The Tony Wilson Sextet: The People Look Like Flowers At Last
Drip Audio

The People Look Like Flowers At Last is a special collection on multiple counts: first of all, it's only the second album release from guitarist Tony Wilson's sextet—a surprise considering the band formed in 1990 and boasts a personnel that's been stable since 1995; secondly, instead of an album of originals, Wilson devotes more than half of the set to arrangements of several sections from Benjamin Britten's Lachrymae, which the English composer originally composed for viola and piano.

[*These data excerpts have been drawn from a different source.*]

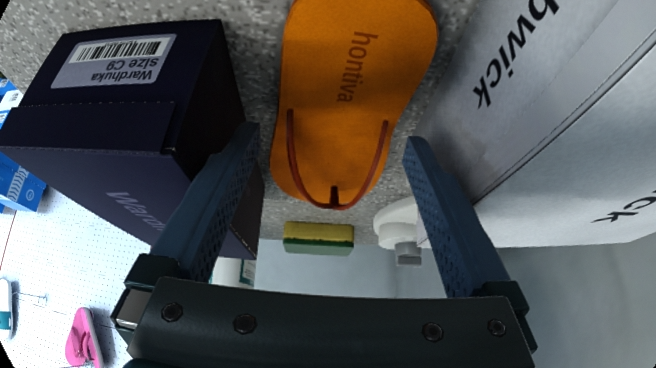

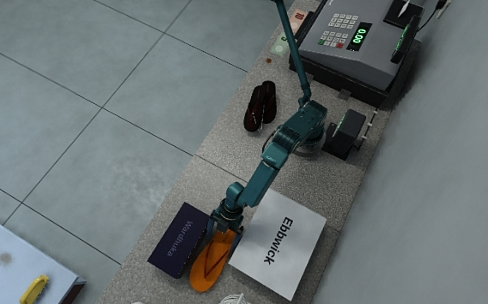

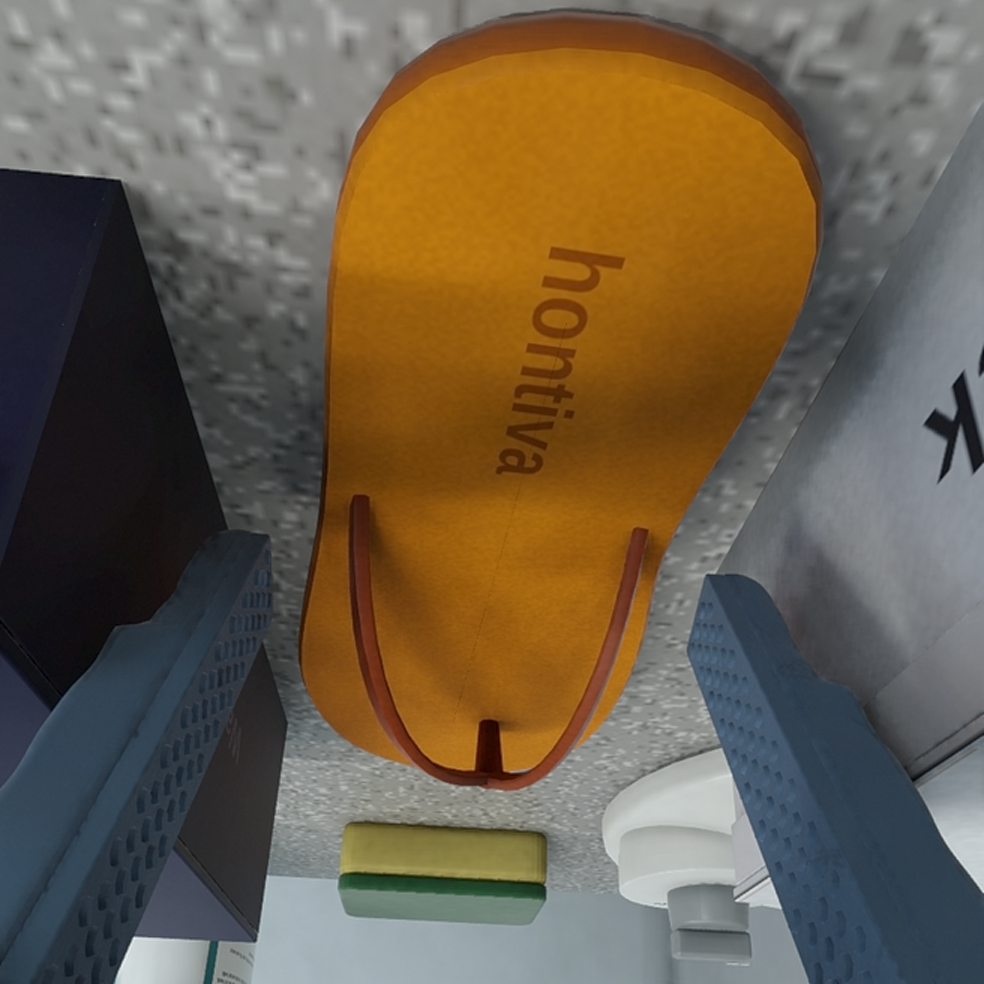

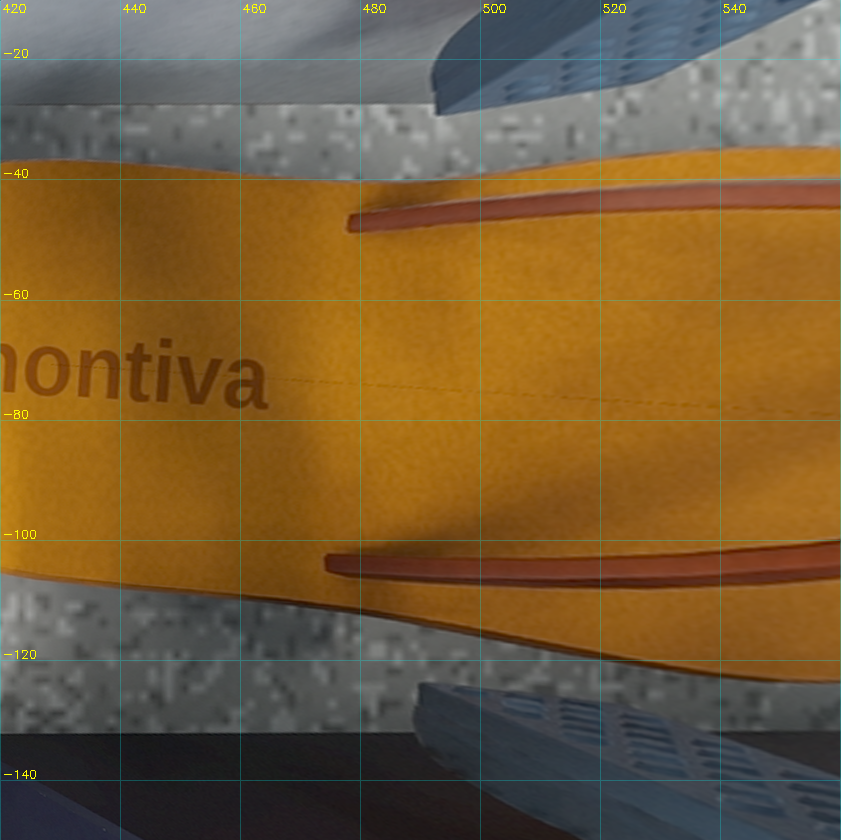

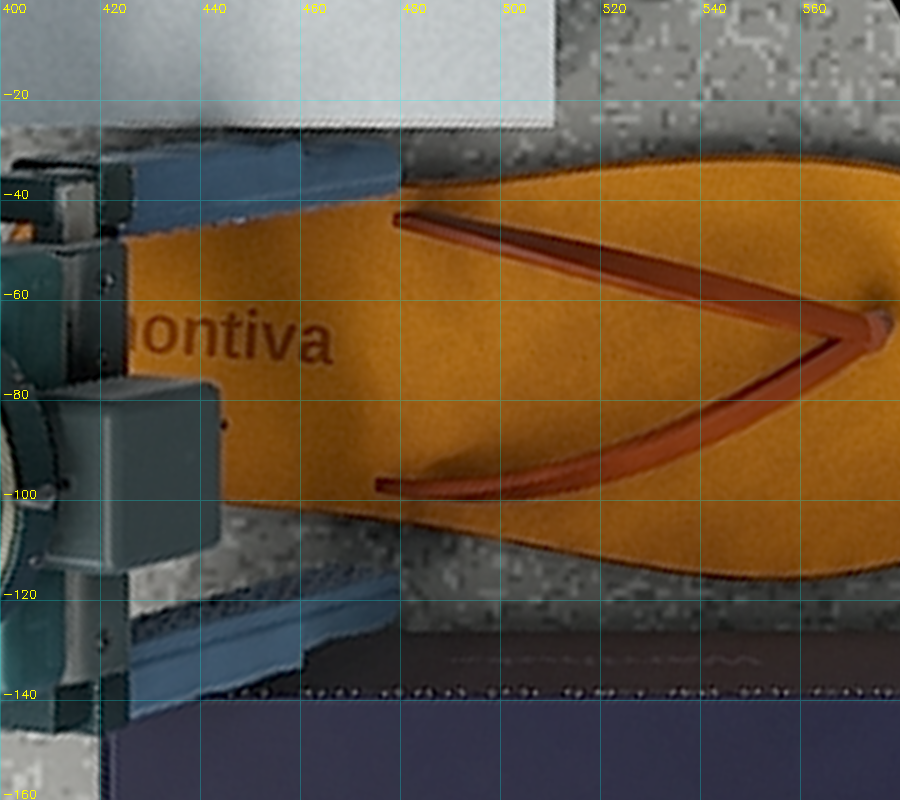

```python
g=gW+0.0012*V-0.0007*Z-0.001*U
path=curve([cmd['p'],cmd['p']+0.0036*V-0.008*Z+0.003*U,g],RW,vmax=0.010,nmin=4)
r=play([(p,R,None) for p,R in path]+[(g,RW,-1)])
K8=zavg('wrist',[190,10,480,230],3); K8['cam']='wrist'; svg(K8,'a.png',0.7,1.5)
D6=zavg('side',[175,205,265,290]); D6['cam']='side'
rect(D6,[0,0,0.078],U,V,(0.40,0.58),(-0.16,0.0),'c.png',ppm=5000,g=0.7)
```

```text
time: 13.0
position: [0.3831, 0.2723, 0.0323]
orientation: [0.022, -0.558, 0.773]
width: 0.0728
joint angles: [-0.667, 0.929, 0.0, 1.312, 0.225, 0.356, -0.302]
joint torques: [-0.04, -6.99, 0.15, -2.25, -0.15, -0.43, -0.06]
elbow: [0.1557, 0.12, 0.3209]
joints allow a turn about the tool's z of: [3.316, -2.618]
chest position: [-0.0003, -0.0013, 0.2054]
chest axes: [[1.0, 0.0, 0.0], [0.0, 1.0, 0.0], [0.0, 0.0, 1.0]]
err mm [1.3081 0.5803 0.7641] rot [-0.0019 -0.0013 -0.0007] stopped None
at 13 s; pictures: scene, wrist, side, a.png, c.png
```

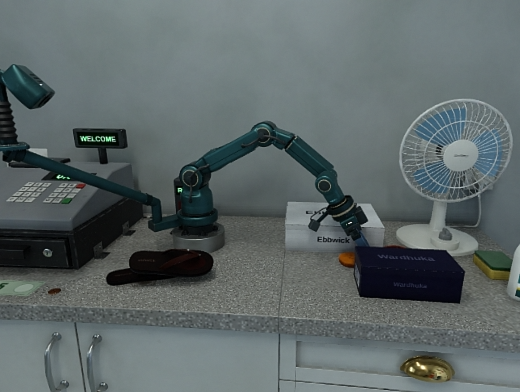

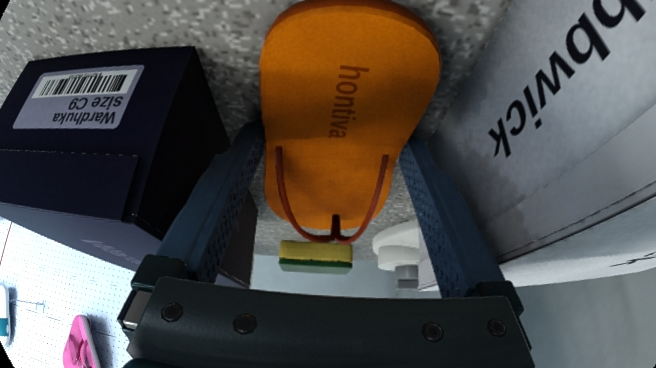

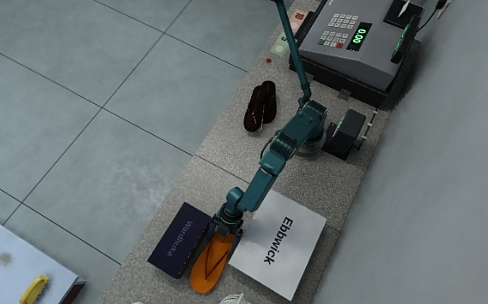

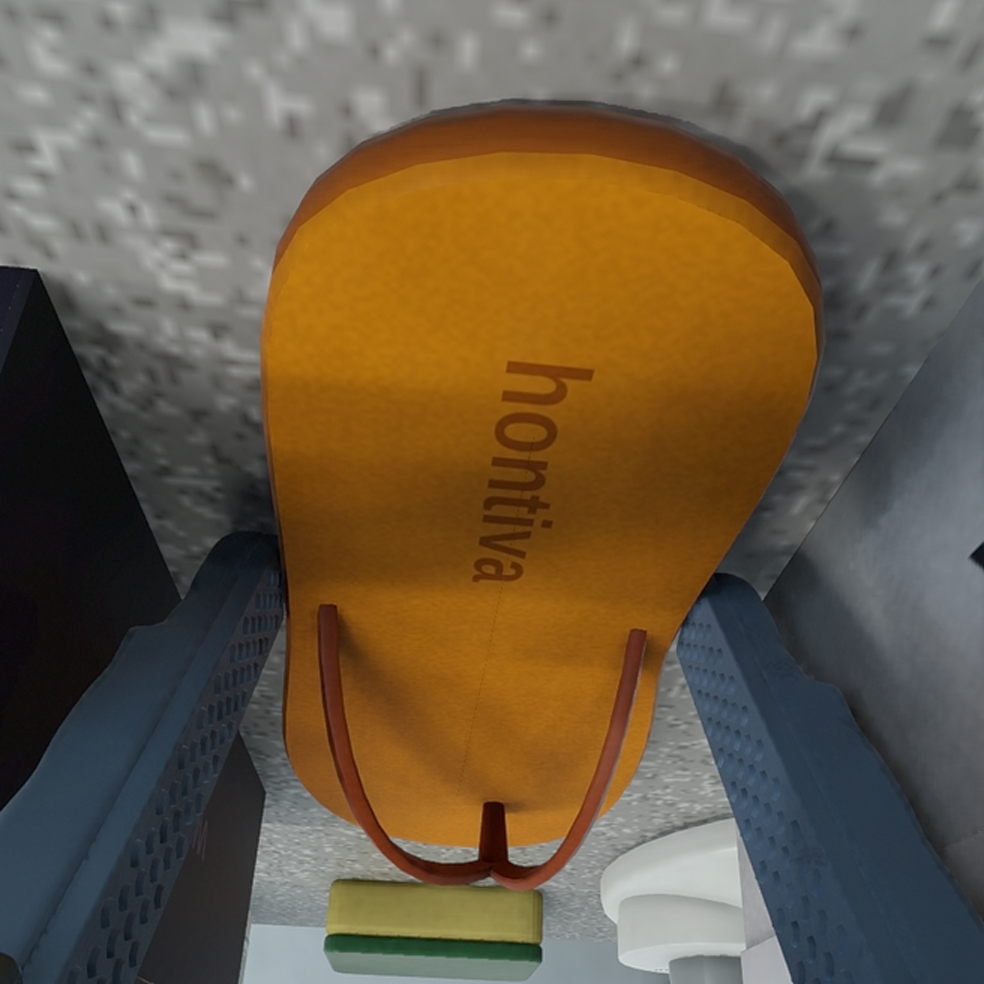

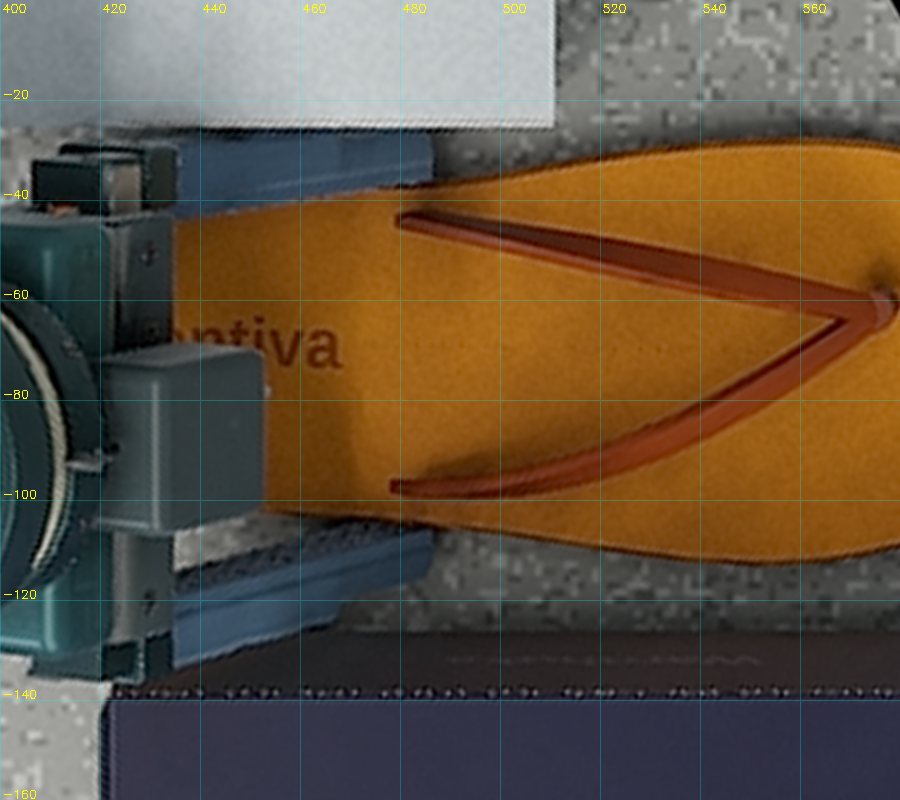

The audacity doesn't stop there. In keeping with the mournful subject matter, the opening piece, “Lachrymae - Prelude,” presents a brief dirge for cello and harmonica, but many of the other eight treatments of the Britten work are upbeat and often inventive springboards for the group's free-spirited interplay. “Lachrymae - Movement #1,” for instance, captures the band in full flight, with unison trumpet and guitar lines interweaving with cello and sax before Wilson tears it up with an exuberantly noisy solo. Some of the Britten interpretations hew closely to the script, while others depart from it in free improv episodes—compare the sober group reading of “Lachrymae - Movement #7” to the serpentine soprano sax-led abandon of “Lachrymae - Movement #7 Variation,” for example. The Britten section ends with a beautiful and gentle coda (“Lachrymae - Movement #11”) before four Wilson originals take over, including “Arpeggio,” a searing set-piece for tenor sax and drums (the title a reference to the tune's arpeggio-based theme), and “Let The Monkeys Dance,” a fiery guitar-and-drums duet. Graced by euphonious individual and ensemble playing, the ballad-styled title cut's delicate by comparison, while the band (and tenor saxist Dave Say in particular) digs eagerly into the soulful vamp “Variation On A Theme” (a riff on the Bill Monroe composition “Working on a Building”) at album's end. Here and elsewhere, Wilson generously gives the other musicians—band leaders in their own right—ample moments to shine, with cellist Peggy Lee, trumpeter Kevin Elaschuk, woodwinds player Say, double bassist Paul Blaney, and drummer Dylan van der Schyff making their presences strongly felt at various times; if anything, Wilson—democratic leader that he is—opts to be one player of six rather than the dominating voice.